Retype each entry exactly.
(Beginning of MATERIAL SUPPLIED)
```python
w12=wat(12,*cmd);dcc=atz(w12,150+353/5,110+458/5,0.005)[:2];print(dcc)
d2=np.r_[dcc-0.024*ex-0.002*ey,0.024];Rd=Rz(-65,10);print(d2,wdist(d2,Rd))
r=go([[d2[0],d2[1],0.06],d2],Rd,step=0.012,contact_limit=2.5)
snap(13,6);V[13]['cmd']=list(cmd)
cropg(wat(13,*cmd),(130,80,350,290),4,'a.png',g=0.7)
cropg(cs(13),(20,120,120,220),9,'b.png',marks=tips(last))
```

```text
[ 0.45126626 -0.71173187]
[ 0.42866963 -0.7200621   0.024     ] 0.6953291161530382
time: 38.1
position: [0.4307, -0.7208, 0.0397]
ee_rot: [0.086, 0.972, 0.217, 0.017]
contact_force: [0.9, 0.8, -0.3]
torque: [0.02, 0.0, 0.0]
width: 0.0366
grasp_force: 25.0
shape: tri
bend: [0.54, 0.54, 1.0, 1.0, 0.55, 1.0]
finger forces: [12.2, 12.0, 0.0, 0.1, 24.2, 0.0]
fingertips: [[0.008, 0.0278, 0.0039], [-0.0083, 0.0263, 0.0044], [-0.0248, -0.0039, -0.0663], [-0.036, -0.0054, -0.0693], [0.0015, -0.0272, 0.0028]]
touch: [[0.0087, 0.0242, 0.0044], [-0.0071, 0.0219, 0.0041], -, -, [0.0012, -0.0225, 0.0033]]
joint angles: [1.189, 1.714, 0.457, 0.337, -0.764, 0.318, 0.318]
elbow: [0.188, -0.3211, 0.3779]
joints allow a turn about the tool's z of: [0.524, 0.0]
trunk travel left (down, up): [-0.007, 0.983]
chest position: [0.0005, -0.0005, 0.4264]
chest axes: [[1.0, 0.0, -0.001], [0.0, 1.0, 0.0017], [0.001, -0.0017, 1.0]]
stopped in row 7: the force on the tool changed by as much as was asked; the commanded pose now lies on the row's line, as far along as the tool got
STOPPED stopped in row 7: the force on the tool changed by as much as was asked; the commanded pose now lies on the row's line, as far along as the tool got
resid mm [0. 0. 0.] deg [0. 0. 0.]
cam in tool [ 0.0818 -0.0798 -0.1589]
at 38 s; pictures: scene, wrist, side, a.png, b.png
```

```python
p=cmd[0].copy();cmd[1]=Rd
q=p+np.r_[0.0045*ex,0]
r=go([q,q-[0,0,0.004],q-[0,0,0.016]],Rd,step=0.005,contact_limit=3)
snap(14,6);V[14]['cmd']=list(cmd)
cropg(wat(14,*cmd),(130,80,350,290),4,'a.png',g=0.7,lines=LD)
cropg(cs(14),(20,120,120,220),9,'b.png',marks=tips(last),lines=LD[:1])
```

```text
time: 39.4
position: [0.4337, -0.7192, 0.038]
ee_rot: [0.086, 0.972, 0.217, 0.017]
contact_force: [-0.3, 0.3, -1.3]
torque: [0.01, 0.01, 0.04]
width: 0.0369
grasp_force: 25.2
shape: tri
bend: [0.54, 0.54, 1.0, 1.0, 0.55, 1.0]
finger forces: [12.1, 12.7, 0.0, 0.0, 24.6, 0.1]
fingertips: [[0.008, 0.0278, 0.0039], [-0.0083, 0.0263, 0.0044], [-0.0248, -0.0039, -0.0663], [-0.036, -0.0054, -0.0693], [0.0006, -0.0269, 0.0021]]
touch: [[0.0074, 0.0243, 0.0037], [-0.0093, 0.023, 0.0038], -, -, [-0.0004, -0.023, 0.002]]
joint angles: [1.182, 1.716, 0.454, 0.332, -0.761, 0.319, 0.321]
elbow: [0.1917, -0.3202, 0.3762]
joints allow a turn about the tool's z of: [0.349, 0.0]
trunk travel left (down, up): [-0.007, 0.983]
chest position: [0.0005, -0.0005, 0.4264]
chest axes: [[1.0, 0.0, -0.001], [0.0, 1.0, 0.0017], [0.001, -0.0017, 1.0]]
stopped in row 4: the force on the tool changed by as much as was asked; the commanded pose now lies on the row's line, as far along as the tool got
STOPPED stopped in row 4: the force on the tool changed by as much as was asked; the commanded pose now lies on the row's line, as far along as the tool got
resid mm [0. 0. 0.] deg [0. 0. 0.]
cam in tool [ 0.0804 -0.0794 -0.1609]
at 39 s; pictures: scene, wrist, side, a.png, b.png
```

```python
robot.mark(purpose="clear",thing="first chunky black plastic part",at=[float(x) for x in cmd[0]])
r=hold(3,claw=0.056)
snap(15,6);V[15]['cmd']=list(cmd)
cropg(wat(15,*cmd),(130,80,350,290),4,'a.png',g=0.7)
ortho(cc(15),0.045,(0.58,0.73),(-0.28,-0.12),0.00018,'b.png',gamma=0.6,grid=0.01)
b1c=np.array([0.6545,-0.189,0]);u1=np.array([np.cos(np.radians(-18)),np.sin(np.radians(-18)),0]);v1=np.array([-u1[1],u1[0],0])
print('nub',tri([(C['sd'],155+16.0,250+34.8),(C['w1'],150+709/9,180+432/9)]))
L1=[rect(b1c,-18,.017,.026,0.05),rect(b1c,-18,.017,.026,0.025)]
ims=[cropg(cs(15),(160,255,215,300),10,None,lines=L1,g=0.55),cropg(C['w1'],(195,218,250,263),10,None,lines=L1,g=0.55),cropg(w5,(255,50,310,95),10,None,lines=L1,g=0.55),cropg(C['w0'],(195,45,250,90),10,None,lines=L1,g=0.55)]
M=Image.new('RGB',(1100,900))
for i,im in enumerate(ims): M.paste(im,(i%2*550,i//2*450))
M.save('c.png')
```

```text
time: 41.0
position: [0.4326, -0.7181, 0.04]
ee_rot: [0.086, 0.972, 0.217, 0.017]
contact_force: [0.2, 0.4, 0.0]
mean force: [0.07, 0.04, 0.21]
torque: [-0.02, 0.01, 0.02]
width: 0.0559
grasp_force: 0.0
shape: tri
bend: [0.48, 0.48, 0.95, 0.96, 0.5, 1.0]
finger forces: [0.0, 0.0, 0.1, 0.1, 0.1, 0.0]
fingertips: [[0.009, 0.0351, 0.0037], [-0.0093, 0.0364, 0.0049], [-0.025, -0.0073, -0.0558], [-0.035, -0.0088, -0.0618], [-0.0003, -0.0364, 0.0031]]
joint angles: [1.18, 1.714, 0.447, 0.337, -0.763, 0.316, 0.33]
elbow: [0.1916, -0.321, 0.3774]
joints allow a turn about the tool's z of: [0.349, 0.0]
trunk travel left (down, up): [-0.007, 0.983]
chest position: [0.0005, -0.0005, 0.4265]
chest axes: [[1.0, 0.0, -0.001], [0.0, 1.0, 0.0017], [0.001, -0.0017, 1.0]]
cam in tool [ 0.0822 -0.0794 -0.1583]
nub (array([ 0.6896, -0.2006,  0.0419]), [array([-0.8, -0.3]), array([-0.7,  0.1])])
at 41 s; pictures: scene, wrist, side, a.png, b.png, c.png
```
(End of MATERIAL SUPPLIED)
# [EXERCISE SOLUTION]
```python
w12=wat(12,*cmd);dcc=atz(w12,150+353/5,110+458/5,0.005)[:2];print(dcc)
d2=np.r_[dcc-0.024*ex-0.002*ey,0.024];Rd=Rz(-65,10);print(d2,wdist(d2,Rd))
r=go([[d2[0],d2[1],0.06],d2],Rd,step=0.012,contact_limit=2.5)
snap(13,6);V[13]['cmd']=list(cmd)
cropg(wat(13,*cmd),(130,80,350,290),4,'a.png',g=0.7)
cropg(cs(13),(20,120,120,220),9,'b.png',marks=tips(last))
```

```text
[ 0.45126626 -0.71173187]
[ 0.42866963 -0.7200621   0.024     ] 0.6953291161530382
time: 38.1
position: [0.4307, -0.7208, 0.0397]
ee_rot: [0.086, 0.972, 0.217, 0.017]
contact_force: [0.9, 0.8, -0.3]
torque: [0.02, 0.0, 0.0]
width: 0.0366
grasp_force: 25.0
shape: tri
bend: [0.54, 0.54, 1.0, 1.0, 0.55, 1.0]
finger forces: [12.2, 12.0, 0.0, 0.1, 24.2, 0.0]
fingertips: [[0.008, 0.0278, 0.0039], [-0.0083, 0.0263, 0.0044], [-0.0248, -0.0039, -0.0663], [-0.036, -0.0054, -0.0693], [0.0015, -0.0272, 0.0028]]
touch: [[0.0087, 0.0242, 0.0044], [-0.0071, 0.0219, 0.0041], -, -, [0.0012, -0.0225, 0.0033]]
joint angles: [1.189, 1.714, 0.457, 0.337, -0.764, 0.318, 0.318]
elbow: [0.188, -0.3211, 0.3779]
joints allow a turn about the tool's z of: [0.524, 0.0]
trunk travel left (down, up): [-0.007, 0.983]
chest position: [0.0005, -0.0005, 0.4264]
chest axes: [[1.0, 0.0, -0.001], [0.0, 1.0, 0.0017], [0.001, -0.0017, 1.0]]
stopped in row 7: the force on the tool changed by as much as was asked; the commanded pose now lies on the row's line, as far along as the tool got
STOPPED stopped in row 7: the force on the tool changed by as much as was asked; the commanded pose now lies on the row's line, as far along as the tool got
resid mm [0. 0. 0.] deg [0. 0. 0.]
cam in tool [ 0.0818 -0.0798 -0.1589]
at 38 s; pictures: scene, wrist, side, a.png, b.png
```

```python
p=cmd[0].copy();cmd[1]=Rd
q=p+np.r_[0.0045*ex,0]
r=go([q,q-[0,0,0.004],q-[0,0,0.016]],Rd,step=0.005,contact_limit=3)
snap(14,6);V[14]['cmd']=list(cmd)
cropg(wat(14,*cmd),(130,80,350,290),4,'a.png',g=0.7,lines=LD)
cropg(cs(14),(20,120,120,220),9,'b.png',marks=tips(last),lines=LD[:1])
```

```text
time: 39.4
position: [0.4337, -0.7192, 0.038]
ee_rot: [0.086, 0.972, 0.217, 0.017]
contact_force: [-0.3, 0.3, -1.3]
torque: [0.01, 0.01, 0.04]
width: 0.0369
grasp_force: 25.2
shape: tri
bend: [0.54, 0.54, 1.0, 1.0, 0.55, 1.0]
finger forces: [12.1, 12.7, 0.0, 0.0, 24.6, 0.1]
fingertips: [[0.008, 0.0278, 0.0039], [-0.0083, 0.0263, 0.0044], [-0.0248, -0.0039, -0.0663], [-0.036, -0.0054, -0.0693], [0.0006, -0.0269, 0.0021]]
touch: [[0.0074, 0.0243, 0.0037], [-0.0093, 0.023, 0.0038], -, -, [-0.0004, -0.023, 0.002]]
joint angles: [1.182, 1.716, 0.454, 0.332, -0.761, 0.319, 0.321]
elbow: [0.1917, -0.3202, 0.3762]
joints allow a turn about the tool's z of: [0.349, 0.0]
trunk travel left (down, up): [-0.007, 0.983]
chest position: [0.0005, -0.0005, 0.4264]
chest axes: [[1.0, 0.0, -0.001], [0.0, 1.0, 0.0017], [0.001, -0.0017, 1.0]]
stopped in row 4: the force on the tool changed by as much as was asked; the commanded pose now lies on the row's line, as far along as the tool got
STOPPED stopped in row 4: the force on the tool changed by as much as was asked; the commanded pose now lies on the row's line, as far along as the tool got
resid mm [0. 0. 0.] deg [0. 0. 0.]
cam in tool [ 0.0804 -0.0794 -0.1609]
at 39 s; pictures: scene, wrist, side, a.png, b.png
```

```python
robot.mark(purpose="clear",thing="first chunky black plastic part",at=[float(x) for x in cmd[0]])
r=hold(3,claw=0.056)
snap(15,6);V[15]['cmd']=list(cmd)
cropg(wat(15,*cmd),(130,80,350,290),4,'a.png',g=0.7)
ortho(cc(15),0.045,(0.58,0.73),(-0.28,-0.12),0.00018,'b.png',gamma=0.6,grid=0.01)
b1c=np.array([0.6545,-0.189,0]);u1=np.array([np.cos(np.radians(-18)),np.sin(np.radians(-18)),0]);v1=np.array([-u1[1],u1[0],0])
print('nub',tri([(C['sd'],155+16.0,250+34.8),(C['w1'],150+709/9,180+432/9)]))
L1=[rect(b1c,-18,.017,.026,0.05),rect(b1c,-18,.017,.026,0.025)]
ims=[cropg(cs(15),(160,255,215,300),10,None,lines=L1,g=0.55),cropg(C['w1'],(195,218,250,263),10,None,lines=L1,g=0.55),cropg(w5,(255,50,310,95),10,None,lines=L1,g=0.55),cropg(C['w0'],(195,45,250,90),10,None,lines=L1,g=0.55)]
M=Image.new('RGB',(1100,900))
for i,im in enumerate(ims): M.paste(im,(i%2*550,i//2*450))
M.save('c.png')
```

```text
time: 41.0
position: [0.4326, -0.7181, 0.04]
ee_rot: [0.086, 0.972, 0.217, 0.017]
contact_force: [0.2, 0.4, 0.0]
mean force: [0.07, 0.04, 0.21]
torque: [-0.02, 0.01, 0.02]
width: 0.0559
grasp_force: 0.0
shape: tri
bend: [0.48, 0.48, 0.95, 0.96, 0.5, 1.0]
finger forces: [0.0, 0.0, 0.1, 0.1, 0.1, 0.0]
fingertips: [[0.009, 0.0351, 0.0037], [-0.0093, 0.0364, 0.0049], [-0.025, -0.0073, -0.0558], [-0.035, -0.0088, -0.0618], [-0.0003, -0.0364, 0.0031]]
joint angles: [1.18, 1.714, 0.447, 0.337, -0.763, 0.316, 0.33]
elbow: [0.1916, -0.321, 0.3774]
joints allow a turn about the tool's z of: [0.349, 0.0]
trunk travel left (down, up): [-0.007, 0.983]
chest position: [0.0005, -0.0005, 0.4265]
chest axes: [[1.0, 0.0, -0.001], [0.0, 1.0, 0.0017], [0.001, -0.0017, 1.0]]
cam in tool [ 0.0822 -0.0794 -0.1583]
nub (array([ 0.6896, -0.2006,  0.0419]), [array([-0.8, -0.3]), array([-0.7,  0.1])])
at 41 s; pictures: scene, wrist, side, a.png, b.png, c.png
```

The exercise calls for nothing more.